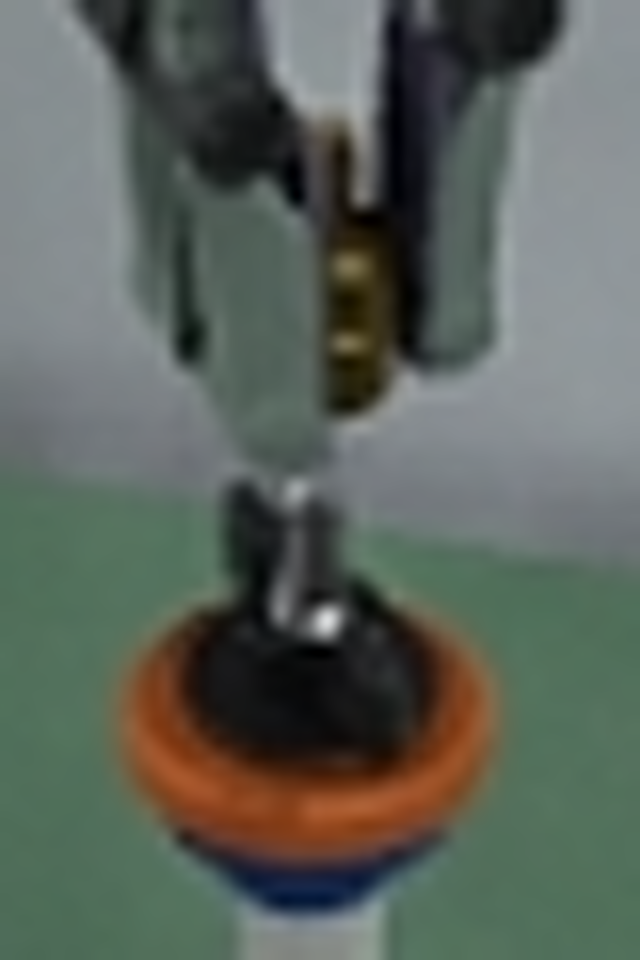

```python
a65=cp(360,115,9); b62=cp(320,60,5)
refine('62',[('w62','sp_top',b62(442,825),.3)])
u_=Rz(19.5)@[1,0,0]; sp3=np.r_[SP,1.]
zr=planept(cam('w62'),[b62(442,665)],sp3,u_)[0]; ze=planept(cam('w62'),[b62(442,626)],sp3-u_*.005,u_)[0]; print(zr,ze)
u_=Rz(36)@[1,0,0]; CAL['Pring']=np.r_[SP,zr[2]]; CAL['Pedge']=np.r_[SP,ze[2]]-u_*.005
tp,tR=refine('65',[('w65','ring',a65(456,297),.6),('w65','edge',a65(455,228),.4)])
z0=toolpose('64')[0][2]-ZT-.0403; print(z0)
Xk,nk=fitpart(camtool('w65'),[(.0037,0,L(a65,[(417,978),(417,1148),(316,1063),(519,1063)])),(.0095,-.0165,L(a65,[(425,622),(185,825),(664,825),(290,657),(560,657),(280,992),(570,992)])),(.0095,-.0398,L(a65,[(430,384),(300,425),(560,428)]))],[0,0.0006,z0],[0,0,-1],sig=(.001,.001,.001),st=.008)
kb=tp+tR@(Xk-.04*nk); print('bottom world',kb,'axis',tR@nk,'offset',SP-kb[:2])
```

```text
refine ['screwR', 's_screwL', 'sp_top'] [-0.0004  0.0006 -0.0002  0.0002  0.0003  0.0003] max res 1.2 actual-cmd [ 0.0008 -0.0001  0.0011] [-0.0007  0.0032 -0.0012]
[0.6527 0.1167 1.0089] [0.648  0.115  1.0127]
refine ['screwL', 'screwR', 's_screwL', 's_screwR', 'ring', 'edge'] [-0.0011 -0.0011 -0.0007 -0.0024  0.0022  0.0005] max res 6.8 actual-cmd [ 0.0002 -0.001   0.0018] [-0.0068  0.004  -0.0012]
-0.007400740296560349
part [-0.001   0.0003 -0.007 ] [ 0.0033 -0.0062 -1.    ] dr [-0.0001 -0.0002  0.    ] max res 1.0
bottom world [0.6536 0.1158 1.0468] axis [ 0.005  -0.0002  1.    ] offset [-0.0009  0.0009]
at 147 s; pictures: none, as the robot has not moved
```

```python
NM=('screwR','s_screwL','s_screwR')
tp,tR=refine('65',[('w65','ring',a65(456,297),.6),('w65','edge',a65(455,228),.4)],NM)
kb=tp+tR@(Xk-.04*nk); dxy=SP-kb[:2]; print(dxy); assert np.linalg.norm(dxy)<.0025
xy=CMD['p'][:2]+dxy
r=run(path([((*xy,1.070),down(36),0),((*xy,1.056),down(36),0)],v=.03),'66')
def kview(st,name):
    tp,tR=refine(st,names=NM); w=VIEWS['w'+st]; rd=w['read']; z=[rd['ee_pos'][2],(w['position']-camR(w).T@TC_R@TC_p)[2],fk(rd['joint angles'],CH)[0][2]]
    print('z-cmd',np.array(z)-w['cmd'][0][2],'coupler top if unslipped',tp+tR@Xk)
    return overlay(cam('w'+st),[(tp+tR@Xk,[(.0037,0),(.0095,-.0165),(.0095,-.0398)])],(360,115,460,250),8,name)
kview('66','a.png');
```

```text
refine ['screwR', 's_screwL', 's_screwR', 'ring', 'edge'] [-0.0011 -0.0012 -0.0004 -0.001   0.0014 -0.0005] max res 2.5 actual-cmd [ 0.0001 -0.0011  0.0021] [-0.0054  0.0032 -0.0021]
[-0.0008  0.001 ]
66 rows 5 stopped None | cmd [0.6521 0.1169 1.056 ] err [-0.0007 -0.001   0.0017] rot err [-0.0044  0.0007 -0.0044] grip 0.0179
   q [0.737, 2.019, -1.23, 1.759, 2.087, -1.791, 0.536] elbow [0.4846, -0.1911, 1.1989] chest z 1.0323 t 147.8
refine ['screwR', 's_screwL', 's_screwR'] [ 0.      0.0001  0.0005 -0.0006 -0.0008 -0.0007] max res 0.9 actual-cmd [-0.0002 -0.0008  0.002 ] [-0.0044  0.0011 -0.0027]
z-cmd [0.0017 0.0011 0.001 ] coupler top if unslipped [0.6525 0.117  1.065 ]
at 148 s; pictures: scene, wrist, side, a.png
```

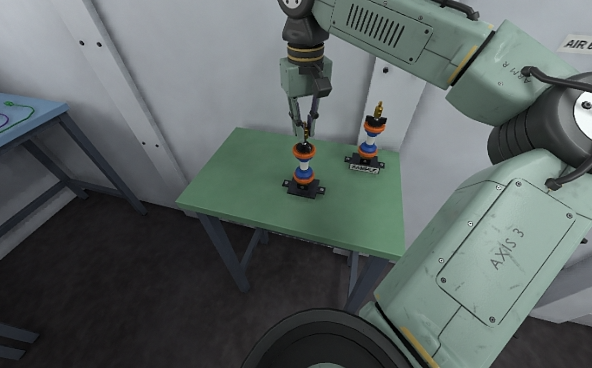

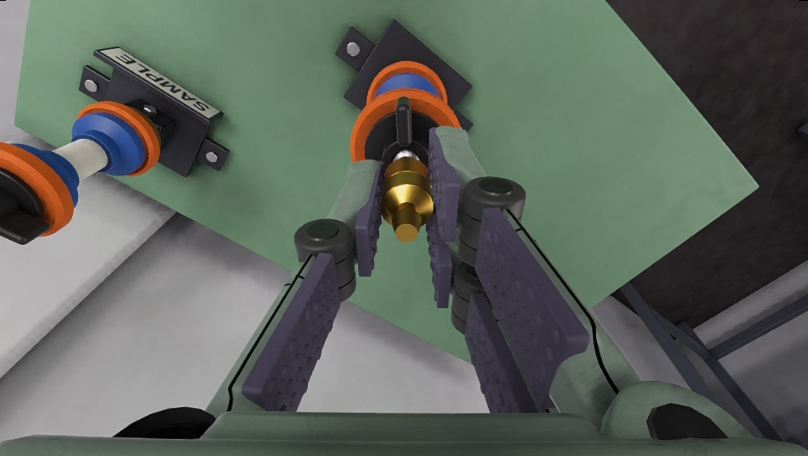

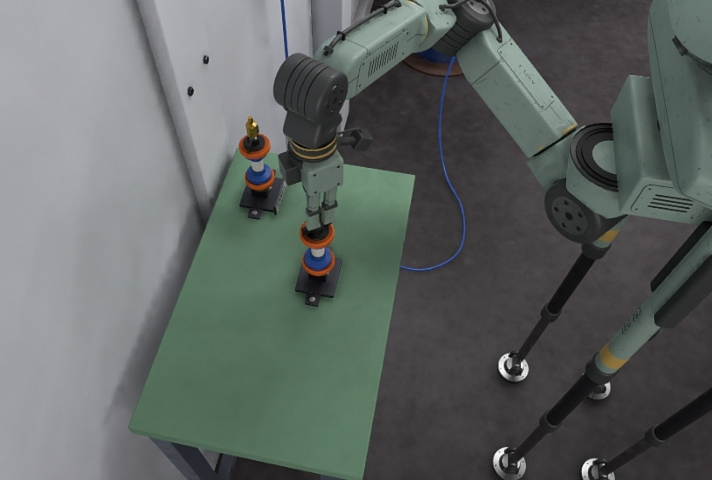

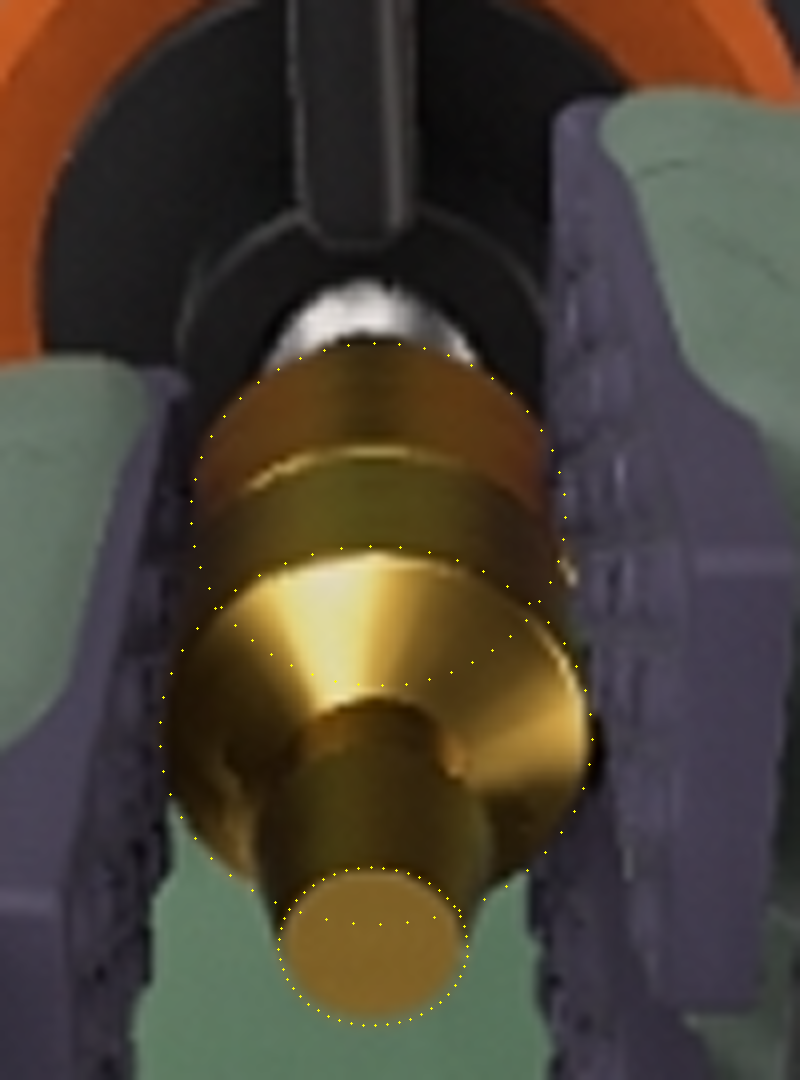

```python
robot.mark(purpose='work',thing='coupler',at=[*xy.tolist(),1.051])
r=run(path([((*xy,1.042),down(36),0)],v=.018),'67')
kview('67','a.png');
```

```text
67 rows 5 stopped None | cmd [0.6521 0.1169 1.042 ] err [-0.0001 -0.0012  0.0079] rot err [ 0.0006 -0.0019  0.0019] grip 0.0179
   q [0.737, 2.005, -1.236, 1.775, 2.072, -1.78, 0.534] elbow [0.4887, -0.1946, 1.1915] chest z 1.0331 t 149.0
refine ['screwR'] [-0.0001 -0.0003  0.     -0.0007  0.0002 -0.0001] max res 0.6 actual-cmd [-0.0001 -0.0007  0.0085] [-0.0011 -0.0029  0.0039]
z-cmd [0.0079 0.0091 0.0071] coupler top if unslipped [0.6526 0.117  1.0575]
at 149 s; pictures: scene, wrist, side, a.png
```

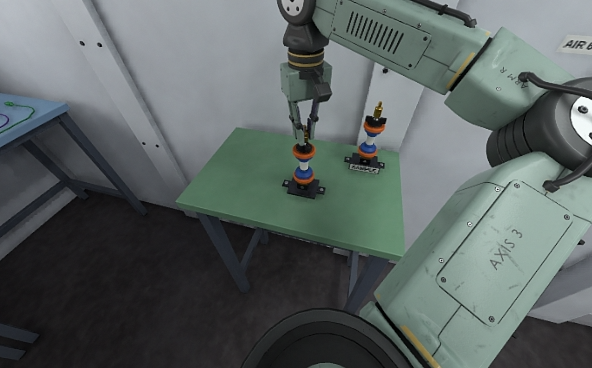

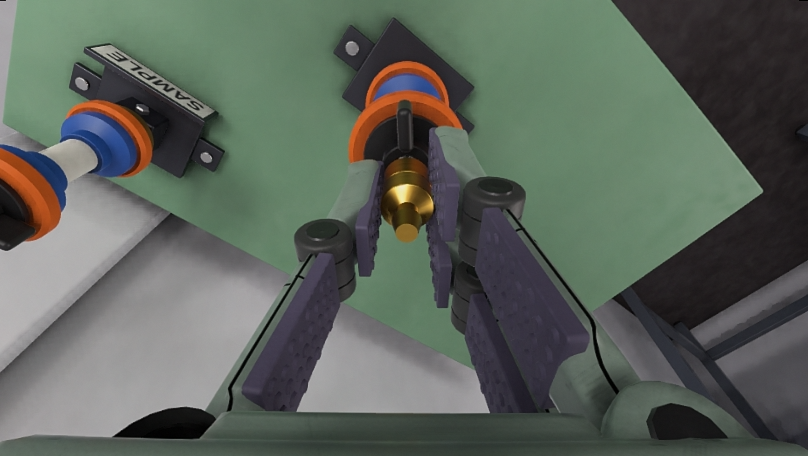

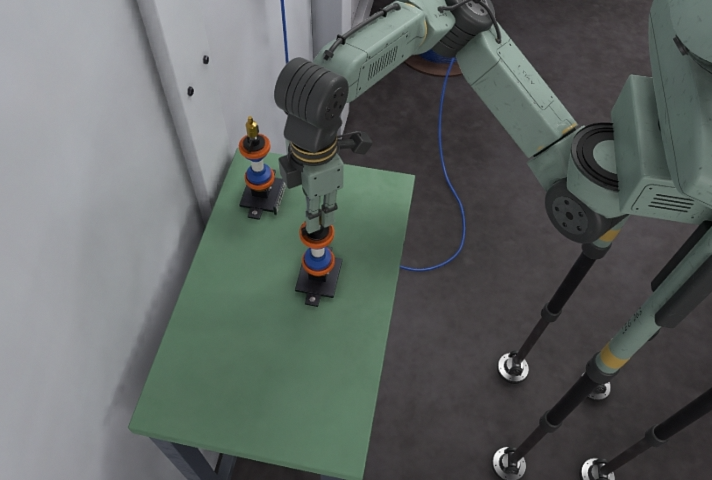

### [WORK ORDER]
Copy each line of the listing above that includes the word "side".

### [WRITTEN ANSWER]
at 148 s; pictures: scene, wrist, side, a.png
at 149 s; pictures: scene, wrist, side, a.png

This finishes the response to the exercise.